Reconheço, tristemente, que não há maneira a dar a volta à coisa e que o Futebol Clube do Porto e o seu Pinto da Costa é que a sabem toda porque ali ninguém pia mais do que deve ou do que sabe. E, incrivelmente, confirma-se que fenómenos inversos se passam nos rivais lisboetas e invictos: o que o Benfica consegue melhor (transformar vedetas do futebol internacional e propensas estrelas em jogadores medíocres) é inversamente proporcional ao que o Porto faz com arte (transformar desconhecidos em grandes jogadores e fazer de treinadores como Jesualdo bons treinadores). São as antípodas do futebol. Aqui, nem o Sporting entra: os seus dilemas caseiros e as suas dores de cabeças não andam neste palmarés que opõe o Porto ao Benfica.
No Benfica, toda a gente manda e não manda ninguém. Há bem intencionados. Há uma estátua do Eusébio, que lá vai sobrevivendo. E há, sistematicamente, no início de cada época, jogadores que chegam, com gana de se mostrar num dos "grandes" da europa. São os mesmos jogadores que, poucas semanas depois se revelam um fracasso, quer pelas suas qualidades duvidosas, quer por um fraco aproveitamento dessas qualidades (este é outro quebra-cabeças). São os mesmos que regridem, ao longo da época, para comportamentos pouco dignificantes da camisola que vestem e do investimento que neles é feito, são os mesmos que se tornam indisciplinados, que afirmam não 'entender' as decisões do mister, que reclamam um lugar ao sol e que eu vejo, inexplicavelmente, de ombros caídos.
Tem sido isto o Benfica. Um clube grande porque o reza a História, em cuja principal modalidade vinga um fracasso anunciado. Começa um novo periodo, em cada mês de Agosto, com uma mentalidade ganhadora e confiante meramente ilusória: um olhar mais atento e facilmente se detectam botas que não batem com as perdigotas. Desde cedo. Mas a massa de gente acredita e deixa-se enganar por torneios amigáveis. No início, admite-se estar em todas as frentes. Depois surgem as más opções, o excesso de confiança, a pouca sorte ou a desculpa das más arbitragens. Acumulam-se maus resultados e, pouco a pouco, vão-se adiando conquistas, até estar apenas em jogo a prova principal que não é eliminatória e se torna muitas vezes pouco competitiva e previsível. Quando menos se espera abdicou-se da Europa, da Taça e a Liga está em risco.
Costuma dizer-se que pior do que aquele que é cego é o que não quer ver.

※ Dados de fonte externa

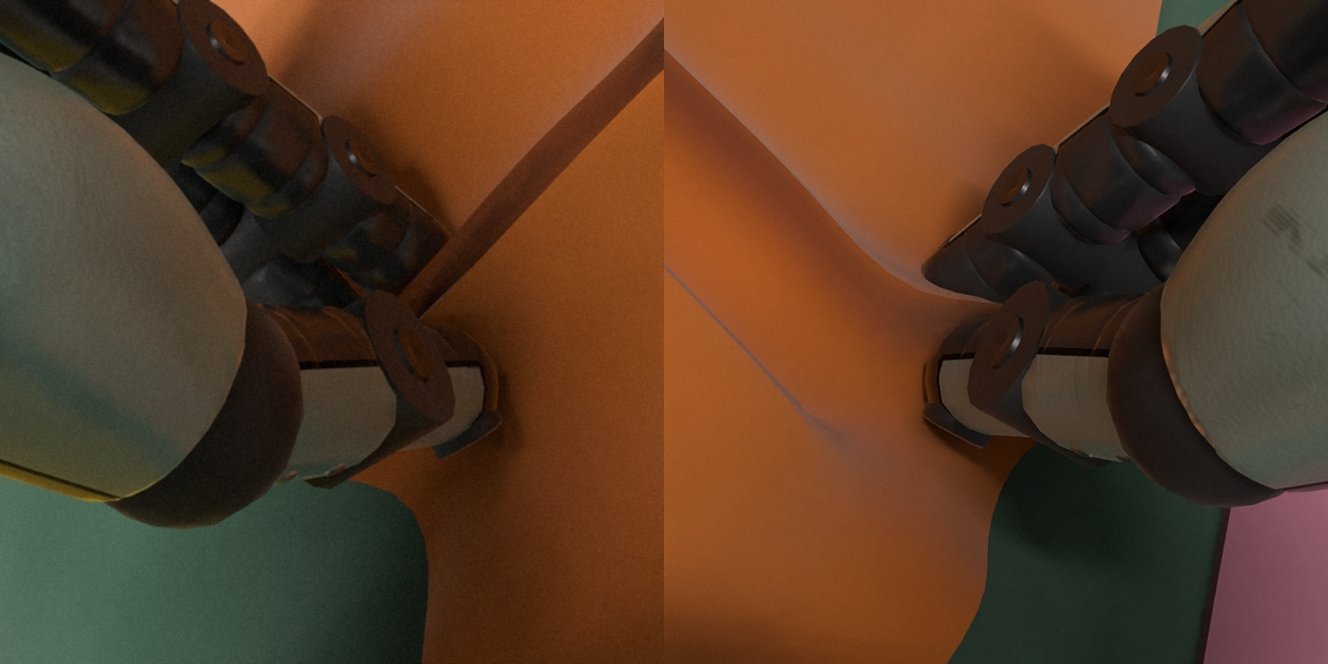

Com alguma angústia constato que para se acreditar neste Benfica tem de se fechar os olhos a evidências que me recuso a ignorar. Há, neste Benfica, um mal residente, confortavelmente instalado. Há uma apropiação desleal de uma instituição que teve em tempos objectivos concretos e cujas prioridades não eram o aproveitamento económico de uma imagem de marca. Há um orgulho despropositado na exploração financeira da instituição, em detrimento da decadente impressão que o seu futebol mostra ao mundo. E há em cada benfiquista um pretenso orgulhoso, prostrado na vã ilusão de um clube que já não é o melhor do seu País, muito menos do mundo.
Em resposta ao senhor Pinto da Costa, não é o sucesso do seu Porto que me incomoda.
É com um Benfica em que não me revejo, que não consigo conformar-me.